Opinion
June Term, 1823.
In debt on bond for a sum less than $100 since the act of 1820 advantage can be taken of the want of jurisdiction by plea in abatement only.
DEBT on three several bonds amounting to $394.50, tried before Daniel, J., at SURRY. The plaintiff on the trial produced (1) a bond for $253.50; (2) a bond for $70, and (3) a bond for $71, all executed by the defendant and payable to himself. The defense was payment. The jury found that, after allowing the several payments made by the defendant, there was a balance due the plaintiff for principal $73.10, and they assessed his damage by way of interest to $5.34.
Upon the rendition and before recording the judgment, the defendant moved to nonsuit the plaintiff. The motion was overruled and judgment was entered, whereupon defendant appealed.
On motion for a nonsuit the plaintiff filed an affidavit which made part of the case, stating that he verily believed the balance justly (370) due him from the defendant was more than $100.

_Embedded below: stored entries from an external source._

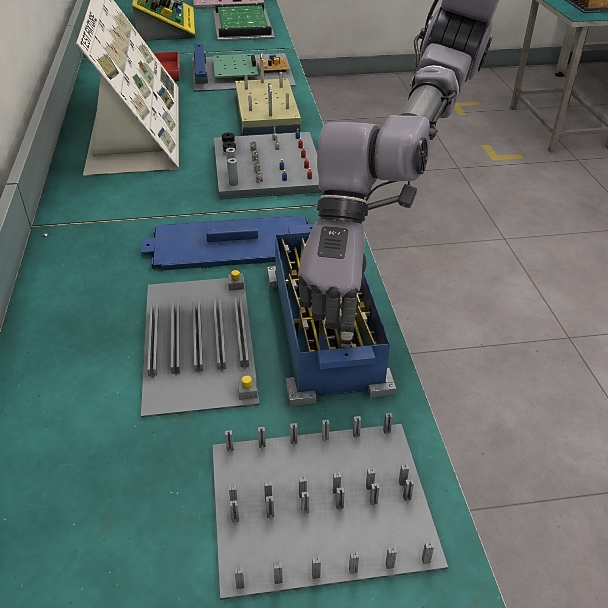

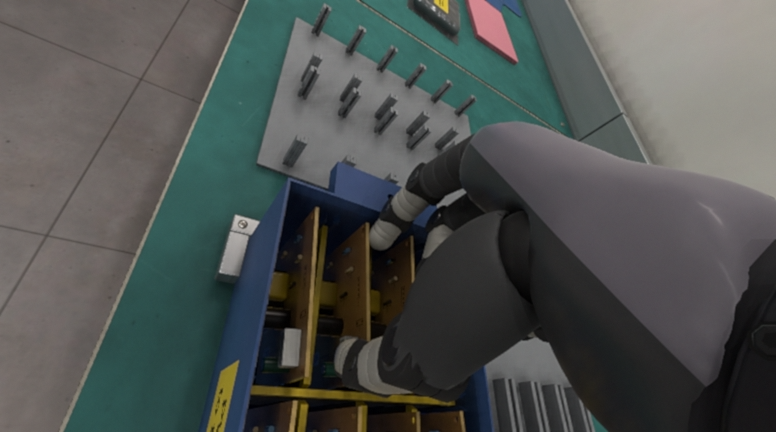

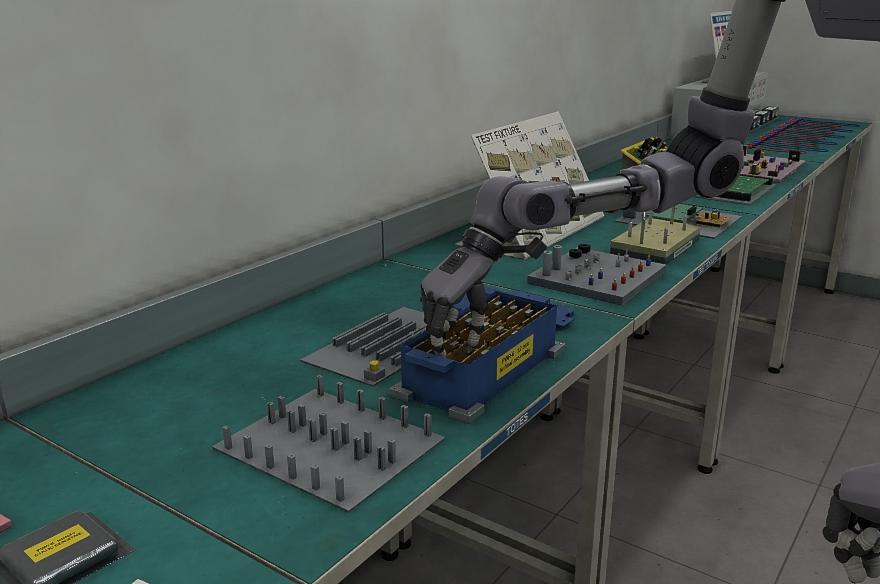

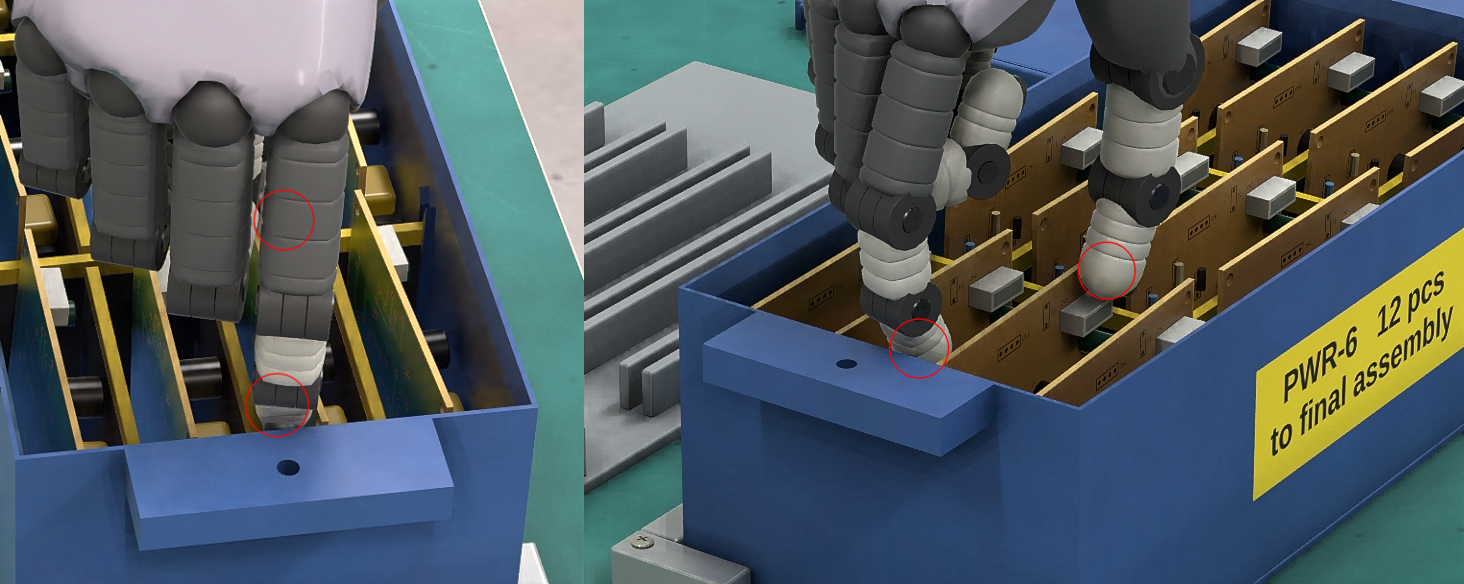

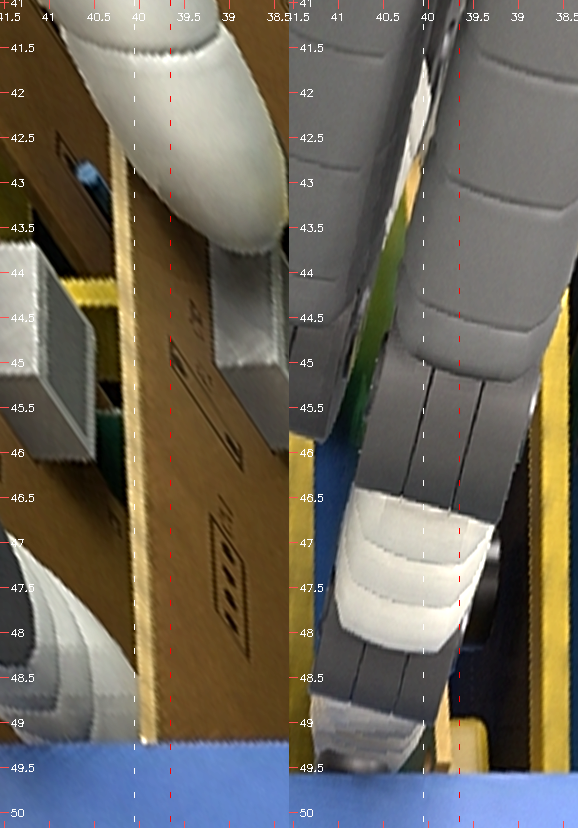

The parties have treated this case as if the cause of action had happened before the act of 1820, ch. 1045. By that act it is declared that all suits hereafter commenced in the Superior or county courts in this State on any bond, promissory note, or liquidated account for a less sum than $100, shall be abated upon the plea of the defendant. By this act the courts have not the power of nonsuiting in such cases, nor is it necessary for the plaintiff to file an affidavit as he has done. This was the mode pointed out by former acts of Assembly. By this act the suit can be abated only upon the plea of the defendant; of course the judgment of the Superior Court must be
PER CURIAM. Affirmed.
Cited: Clark v. Cameron, 26 N.C. 162.